7th Vice-Chancellor of Lagos State University
- In office 2011–2015
- Preceded by: Abdul Lateef A. Hussein
- Succeeded by: Olanrewaju Fagbohun

Personal details
- Born: John Oladapo Obafunwa Epe, Lagos State, Nigeria
- Alma mater: University of Lagos University of Edinburgh Medical School Royal College of Pathologists Northumbria University
- Occupation: Medical expert; author; Forensic pathologist;
- Website: www.profjohnobafunwa.com

= John Obafunwa =

Nigerian lawyer and academic

John Obafunwa is a Nigerian medical expert, pathologist, lawyer, author and former Vice-Chancellor of Lagos State University.

==Early life and education==
Obafunwa was born in Epe, a local government area in Lagos State, South-Western Nigeria.
He obtained a bachelor's degree in medicine from the University of Lagos. Prior to obtaining his post graduate certificate from the National Postgraduate Medical College of Nigeria in 1987, he spent five years of residency training the Department of Morbid Anatomy, Lagos University Teaching Hospital. In 1991, he graduated with a Diploma in medical jurisprudence from the University of Edinburgh Medical School, Scotland before he became a member of the Royal College of Pathologists in 1992. He also hold a Bachelor of Laws degree after he graduated from Northumbria University in 2004.

==Career==
Prior to his appointment as the 7th Vice-Chancellor of Lagos State University, Obafunwa has worked and served in several educational and medical organizations including the Forensic Medicine Unit, University of Edinburgh Medical School and South Tyneside NHS Foundation Trust. He served as Head of Department of the Department of Pathology, Jos University Teaching Hospital, Plateau before he was appointed as a Professor of forensic pathology at the Department of Pathology and Anatomy, Lagos State University College of Medicine in 2001. He served as the Provost of Lagos State University College of Medicine, Ikeja Campus from March 2006 to February 2010 before he was appointed the Vice-Chancellor of Lagos State University.

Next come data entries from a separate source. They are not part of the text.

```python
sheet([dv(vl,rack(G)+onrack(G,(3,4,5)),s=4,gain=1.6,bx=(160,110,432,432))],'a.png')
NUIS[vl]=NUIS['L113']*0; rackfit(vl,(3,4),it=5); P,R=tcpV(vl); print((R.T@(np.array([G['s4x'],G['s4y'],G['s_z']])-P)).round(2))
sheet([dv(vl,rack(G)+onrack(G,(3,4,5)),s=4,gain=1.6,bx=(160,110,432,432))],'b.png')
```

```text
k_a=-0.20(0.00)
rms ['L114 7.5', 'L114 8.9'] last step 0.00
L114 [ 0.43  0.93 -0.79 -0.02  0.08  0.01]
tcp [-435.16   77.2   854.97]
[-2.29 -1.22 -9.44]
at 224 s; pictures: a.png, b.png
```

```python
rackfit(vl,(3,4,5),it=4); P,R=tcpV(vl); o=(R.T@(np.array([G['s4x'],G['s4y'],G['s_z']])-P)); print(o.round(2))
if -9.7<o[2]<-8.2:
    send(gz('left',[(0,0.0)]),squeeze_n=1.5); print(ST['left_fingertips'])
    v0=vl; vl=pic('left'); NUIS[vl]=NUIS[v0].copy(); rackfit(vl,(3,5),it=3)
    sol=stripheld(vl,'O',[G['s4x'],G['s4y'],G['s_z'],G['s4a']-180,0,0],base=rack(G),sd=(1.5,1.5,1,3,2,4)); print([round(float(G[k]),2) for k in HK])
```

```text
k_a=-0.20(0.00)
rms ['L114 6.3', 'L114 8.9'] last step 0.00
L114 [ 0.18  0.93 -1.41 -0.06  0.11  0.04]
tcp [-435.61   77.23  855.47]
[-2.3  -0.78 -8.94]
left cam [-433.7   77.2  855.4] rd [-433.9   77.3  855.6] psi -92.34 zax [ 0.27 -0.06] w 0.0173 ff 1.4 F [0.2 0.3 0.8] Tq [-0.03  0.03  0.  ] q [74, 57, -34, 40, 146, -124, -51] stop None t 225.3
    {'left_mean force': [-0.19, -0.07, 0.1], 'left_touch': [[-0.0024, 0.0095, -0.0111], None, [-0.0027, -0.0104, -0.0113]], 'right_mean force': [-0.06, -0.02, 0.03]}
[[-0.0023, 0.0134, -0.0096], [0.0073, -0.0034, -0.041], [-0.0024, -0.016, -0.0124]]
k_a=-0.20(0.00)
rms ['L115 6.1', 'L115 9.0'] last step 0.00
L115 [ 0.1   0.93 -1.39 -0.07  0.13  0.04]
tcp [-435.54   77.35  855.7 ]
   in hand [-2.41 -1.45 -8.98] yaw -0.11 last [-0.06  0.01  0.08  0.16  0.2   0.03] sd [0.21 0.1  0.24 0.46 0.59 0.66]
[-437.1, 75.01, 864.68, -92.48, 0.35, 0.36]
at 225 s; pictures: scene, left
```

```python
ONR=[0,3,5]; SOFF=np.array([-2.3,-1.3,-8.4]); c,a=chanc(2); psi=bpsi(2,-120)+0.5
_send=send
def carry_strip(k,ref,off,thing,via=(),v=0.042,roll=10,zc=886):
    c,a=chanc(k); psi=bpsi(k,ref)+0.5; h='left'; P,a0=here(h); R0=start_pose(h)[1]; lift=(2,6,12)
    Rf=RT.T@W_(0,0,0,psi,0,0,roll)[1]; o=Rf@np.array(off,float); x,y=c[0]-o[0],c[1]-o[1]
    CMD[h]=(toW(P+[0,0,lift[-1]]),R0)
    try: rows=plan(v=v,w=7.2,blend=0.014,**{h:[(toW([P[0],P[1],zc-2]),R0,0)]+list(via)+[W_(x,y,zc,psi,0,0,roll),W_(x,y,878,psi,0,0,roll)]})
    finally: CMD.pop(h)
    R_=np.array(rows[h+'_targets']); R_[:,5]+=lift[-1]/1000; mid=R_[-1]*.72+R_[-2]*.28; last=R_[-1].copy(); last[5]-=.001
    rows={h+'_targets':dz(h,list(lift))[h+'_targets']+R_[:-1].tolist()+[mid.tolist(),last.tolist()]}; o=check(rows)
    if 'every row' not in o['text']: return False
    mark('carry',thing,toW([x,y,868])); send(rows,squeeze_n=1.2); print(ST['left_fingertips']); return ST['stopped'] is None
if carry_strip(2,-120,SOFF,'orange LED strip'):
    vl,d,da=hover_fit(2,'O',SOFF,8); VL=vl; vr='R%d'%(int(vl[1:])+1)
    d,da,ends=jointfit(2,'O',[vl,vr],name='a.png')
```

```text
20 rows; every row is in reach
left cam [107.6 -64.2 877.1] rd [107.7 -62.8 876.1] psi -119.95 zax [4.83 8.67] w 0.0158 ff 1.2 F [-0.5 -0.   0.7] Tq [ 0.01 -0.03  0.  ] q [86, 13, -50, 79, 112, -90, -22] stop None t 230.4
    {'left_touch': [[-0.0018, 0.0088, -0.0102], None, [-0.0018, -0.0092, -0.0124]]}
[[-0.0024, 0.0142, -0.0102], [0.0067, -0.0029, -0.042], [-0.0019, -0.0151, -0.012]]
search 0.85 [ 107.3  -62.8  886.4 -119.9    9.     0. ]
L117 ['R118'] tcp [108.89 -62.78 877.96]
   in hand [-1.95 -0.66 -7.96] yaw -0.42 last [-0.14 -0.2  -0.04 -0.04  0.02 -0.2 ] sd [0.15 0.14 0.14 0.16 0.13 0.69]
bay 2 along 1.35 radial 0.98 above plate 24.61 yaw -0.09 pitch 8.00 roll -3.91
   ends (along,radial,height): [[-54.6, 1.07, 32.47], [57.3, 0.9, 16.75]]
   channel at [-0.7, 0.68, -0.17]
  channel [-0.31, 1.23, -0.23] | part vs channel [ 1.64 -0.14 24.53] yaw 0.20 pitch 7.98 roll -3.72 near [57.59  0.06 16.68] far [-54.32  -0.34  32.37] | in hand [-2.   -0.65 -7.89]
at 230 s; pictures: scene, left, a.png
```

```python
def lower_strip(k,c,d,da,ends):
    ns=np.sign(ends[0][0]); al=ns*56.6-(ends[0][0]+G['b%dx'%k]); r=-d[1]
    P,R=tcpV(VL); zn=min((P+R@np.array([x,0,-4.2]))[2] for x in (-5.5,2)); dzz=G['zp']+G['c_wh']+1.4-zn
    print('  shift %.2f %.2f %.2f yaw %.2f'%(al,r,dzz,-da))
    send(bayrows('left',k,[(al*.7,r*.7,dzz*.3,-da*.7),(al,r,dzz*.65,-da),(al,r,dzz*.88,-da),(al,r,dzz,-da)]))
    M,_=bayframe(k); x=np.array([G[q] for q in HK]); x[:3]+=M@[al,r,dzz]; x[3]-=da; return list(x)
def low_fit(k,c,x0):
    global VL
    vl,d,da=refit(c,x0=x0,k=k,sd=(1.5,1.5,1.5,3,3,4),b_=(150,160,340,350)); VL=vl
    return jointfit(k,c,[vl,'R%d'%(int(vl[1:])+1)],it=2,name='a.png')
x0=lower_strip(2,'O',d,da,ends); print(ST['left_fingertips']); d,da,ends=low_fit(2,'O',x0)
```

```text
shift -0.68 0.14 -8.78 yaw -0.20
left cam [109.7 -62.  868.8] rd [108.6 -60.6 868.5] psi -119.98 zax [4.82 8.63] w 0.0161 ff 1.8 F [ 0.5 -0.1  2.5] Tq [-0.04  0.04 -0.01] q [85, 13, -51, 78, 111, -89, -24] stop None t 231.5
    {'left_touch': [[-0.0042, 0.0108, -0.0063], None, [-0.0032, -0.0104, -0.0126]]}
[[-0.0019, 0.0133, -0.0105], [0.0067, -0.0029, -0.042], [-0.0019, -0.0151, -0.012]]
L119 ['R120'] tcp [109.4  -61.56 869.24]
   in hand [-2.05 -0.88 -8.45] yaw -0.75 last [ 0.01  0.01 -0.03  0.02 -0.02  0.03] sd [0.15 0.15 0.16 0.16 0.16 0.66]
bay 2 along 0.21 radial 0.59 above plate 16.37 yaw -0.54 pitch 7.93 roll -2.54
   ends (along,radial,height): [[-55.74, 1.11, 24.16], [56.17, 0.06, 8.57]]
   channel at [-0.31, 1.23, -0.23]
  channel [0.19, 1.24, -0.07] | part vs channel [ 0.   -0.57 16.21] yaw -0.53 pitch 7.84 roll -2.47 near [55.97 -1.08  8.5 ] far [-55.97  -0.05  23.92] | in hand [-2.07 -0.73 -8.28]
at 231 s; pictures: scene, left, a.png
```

In 2024, he was appointed as the Director-General of the Nigerian Institute of Medical Research by President Bola Tinubu.

He is a fellow of the American College of Legal Medicine and the National Association of Medical Examiners; as well as other organizations including the Association of Pathologists of Nigeria, the Forensic Science Society, the British Association of Forensic Medicine, British Academy of Forensic Sciences, American Academy of Forensic Sciences, World Association of Police
Surgeons, American College of Forensic Examiners and the College of American Pathologists.

==Publications and research==
Obafunwa is a writer and author. He has lectured and published extensively in the fields of forensic pathology and legal medicine. Some of his published books and researches include:
- Liposarcoma of the cervix
- Gastric carcinoma in Plateau State, Nigeria
- Histopathologic study of vesical carcinoma in Plateau State, Nigeria
- Medico-legal aspects of deaths from motor boat and water sport injuries
- Diving Injuries and Barotrauma In: Forensic Medicine: Clinical and Pathological Aspect

==Controversy==
Obafunwa came under severe criticism from the executives of the Academic Staff Union of Universities (ASUU), Senior Staff Association of Nigerian Universities (SSANU) and Non Academic Staff Union (NASU) and some number of students. On 18 March 2015, it was reported in the media that he was pelted with sachet water by staff during a protest after NASU-LASU accused him of owing them salaries for four months.